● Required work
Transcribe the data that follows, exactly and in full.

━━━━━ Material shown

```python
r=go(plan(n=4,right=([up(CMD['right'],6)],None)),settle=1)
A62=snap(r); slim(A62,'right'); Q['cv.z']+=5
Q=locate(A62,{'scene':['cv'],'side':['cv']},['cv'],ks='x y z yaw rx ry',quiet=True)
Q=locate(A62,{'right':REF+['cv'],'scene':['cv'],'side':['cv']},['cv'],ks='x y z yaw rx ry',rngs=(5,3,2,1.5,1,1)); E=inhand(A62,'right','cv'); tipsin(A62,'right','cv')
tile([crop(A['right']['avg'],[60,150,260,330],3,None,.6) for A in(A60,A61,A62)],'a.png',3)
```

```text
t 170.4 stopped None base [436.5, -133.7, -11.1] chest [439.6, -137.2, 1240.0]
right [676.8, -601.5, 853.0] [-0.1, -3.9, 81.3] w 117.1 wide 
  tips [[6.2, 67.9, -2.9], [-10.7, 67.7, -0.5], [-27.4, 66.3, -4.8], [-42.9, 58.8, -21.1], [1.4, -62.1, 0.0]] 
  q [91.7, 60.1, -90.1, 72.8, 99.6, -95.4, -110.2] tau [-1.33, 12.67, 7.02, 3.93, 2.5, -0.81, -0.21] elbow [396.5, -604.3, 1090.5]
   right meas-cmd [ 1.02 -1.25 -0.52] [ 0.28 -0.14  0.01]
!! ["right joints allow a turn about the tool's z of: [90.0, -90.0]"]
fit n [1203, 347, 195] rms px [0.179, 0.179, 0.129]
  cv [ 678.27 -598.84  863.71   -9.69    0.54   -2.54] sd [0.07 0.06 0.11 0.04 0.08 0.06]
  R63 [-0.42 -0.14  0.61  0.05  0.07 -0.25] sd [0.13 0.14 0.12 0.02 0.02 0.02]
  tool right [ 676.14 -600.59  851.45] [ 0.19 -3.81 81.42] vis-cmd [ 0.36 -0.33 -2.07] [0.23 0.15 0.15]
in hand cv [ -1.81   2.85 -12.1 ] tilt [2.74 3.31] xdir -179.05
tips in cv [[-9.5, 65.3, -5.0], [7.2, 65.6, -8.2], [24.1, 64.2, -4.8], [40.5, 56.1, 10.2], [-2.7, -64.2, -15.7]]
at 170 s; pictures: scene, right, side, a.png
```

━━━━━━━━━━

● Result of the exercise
```python
r=go(plan(n=4,right=([up(CMD['right'],6)],None)),settle=1)
A62=snap(r); slim(A62,'right'); Q['cv.z']+=5
Q=locate(A62,{'scene':['cv'],'side':['cv']},['cv'],ks='x y z yaw rx ry',quiet=True)
Q=locate(A62,{'right':REF+['cv'],'scene':['cv'],'side':['cv']},['cv'],ks='x y z yaw rx ry',rngs=(5,3,2,1.5,1,1)); E=inhand(A62,'right','cv'); tipsin(A62,'right','cv')
tile([crop(A['right']['avg'],[60,150,260,330],3,None,.6) for A in(A60,A61,A62)],'a.png',3)
```

```text
t 170.4 stopped None base [436.5, -133.7, -11.1] chest [439.6, -137.2, 1240.0]
right [676.8, -601.5, 853.0] [-0.1, -3.9, 81.3] w 117.1 wide 
  tips [[6.2, 67.9, -2.9], [-10.7, 67.7, -0.5], [-27.4, 66.3, -4.8], [-42.9, 58.8, -21.1], [1.4, -62.1, 0.0]] 
  q [91.7, 60.1, -90.1, 72.8, 99.6, -95.4, -110.2] tau [-1.33, 12.67, 7.02, 3.93, 2.5, -0.81, -0.21] elbow [396.5, -604.3, 1090.5]
   right meas-cmd [ 1.02 -1.25 -0.52] [ 0.28 -0.14  0.01]
!! ["right joints allow a turn about the tool's z of: [90.0, -90.0]"]
fit n [1203, 347, 195] rms px [0.179, 0.179, 0.129]
  cv [ 678.27 -598.84  863.71   -9.69    0.54   -2.54] sd [0.07 0.06 0.11 0.04 0.08 0.06]
  R63 [-0.42 -0.14  0.61  0.05  0.07 -0.25] sd [0.13 0.14 0.12 0.02 0.02 0.02]
  tool right [ 676.14 -600.59  851.45] [ 0.19 -3.81 81.42] vis-cmd [ 0.36 -0.33 -2.07] [0.23 0.15 0.15]
in hand cv [ -1.81   2.85 -12.1 ] tilt [2.74 3.31] xdir -179.05
tips in cv [[-9.5, 65.3, -5.0], [7.2, 65.6, -8.2], [24.1, 64.2, -4.8], [40.5, 56.1, 10.2], [-2.7, -64.2, -15.7]]
at 170 s; pictures: scene, right, side, a.png
```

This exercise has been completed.